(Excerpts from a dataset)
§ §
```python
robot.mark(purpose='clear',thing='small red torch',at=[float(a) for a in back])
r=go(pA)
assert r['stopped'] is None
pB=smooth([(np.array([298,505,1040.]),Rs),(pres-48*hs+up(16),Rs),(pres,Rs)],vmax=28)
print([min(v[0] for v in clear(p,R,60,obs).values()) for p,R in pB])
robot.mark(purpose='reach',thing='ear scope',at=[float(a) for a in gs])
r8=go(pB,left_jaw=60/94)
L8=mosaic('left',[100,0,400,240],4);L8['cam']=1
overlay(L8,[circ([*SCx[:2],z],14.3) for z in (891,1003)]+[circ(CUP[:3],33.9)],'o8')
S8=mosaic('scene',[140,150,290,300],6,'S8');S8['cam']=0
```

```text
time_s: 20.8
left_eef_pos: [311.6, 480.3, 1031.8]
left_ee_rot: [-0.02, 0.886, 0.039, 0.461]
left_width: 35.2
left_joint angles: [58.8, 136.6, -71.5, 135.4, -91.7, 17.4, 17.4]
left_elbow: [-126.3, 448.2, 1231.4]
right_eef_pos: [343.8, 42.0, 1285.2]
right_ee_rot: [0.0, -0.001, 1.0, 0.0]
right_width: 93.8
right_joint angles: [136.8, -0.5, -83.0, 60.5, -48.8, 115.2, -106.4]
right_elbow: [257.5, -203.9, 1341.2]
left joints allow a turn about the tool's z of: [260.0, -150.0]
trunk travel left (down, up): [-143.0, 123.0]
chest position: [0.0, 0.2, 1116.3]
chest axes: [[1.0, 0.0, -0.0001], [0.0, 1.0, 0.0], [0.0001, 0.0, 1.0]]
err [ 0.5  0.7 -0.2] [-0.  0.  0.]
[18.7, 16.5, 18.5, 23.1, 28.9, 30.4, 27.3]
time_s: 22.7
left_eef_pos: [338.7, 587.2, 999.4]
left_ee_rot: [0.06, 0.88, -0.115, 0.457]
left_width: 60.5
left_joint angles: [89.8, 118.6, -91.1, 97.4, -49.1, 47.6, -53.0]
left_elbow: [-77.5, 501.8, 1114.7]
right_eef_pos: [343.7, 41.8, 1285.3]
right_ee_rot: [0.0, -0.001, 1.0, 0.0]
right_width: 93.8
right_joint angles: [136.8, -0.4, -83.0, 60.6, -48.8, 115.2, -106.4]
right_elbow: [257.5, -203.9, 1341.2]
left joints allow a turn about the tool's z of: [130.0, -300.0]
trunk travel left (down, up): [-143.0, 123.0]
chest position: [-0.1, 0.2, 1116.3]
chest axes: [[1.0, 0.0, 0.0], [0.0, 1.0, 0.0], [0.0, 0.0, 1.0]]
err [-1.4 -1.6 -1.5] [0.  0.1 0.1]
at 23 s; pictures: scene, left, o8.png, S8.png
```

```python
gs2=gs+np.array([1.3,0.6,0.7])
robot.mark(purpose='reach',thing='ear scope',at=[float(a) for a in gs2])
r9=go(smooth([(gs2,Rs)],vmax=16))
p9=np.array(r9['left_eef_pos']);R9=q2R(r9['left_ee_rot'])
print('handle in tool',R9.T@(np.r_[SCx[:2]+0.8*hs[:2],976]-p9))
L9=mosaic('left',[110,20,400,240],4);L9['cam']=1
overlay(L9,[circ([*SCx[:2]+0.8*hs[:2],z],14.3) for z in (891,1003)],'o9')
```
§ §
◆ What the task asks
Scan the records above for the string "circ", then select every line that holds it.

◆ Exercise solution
overlay(L8,[circ([*SCx[:2],z],14.3) for z in (891,1003)]+[circ(CUP[:3],33.9)],'o8')
overlay(L9,[circ([*SCx[:2]+0.8*hs[:2],z],14.3) for z in (891,1003)],'o9')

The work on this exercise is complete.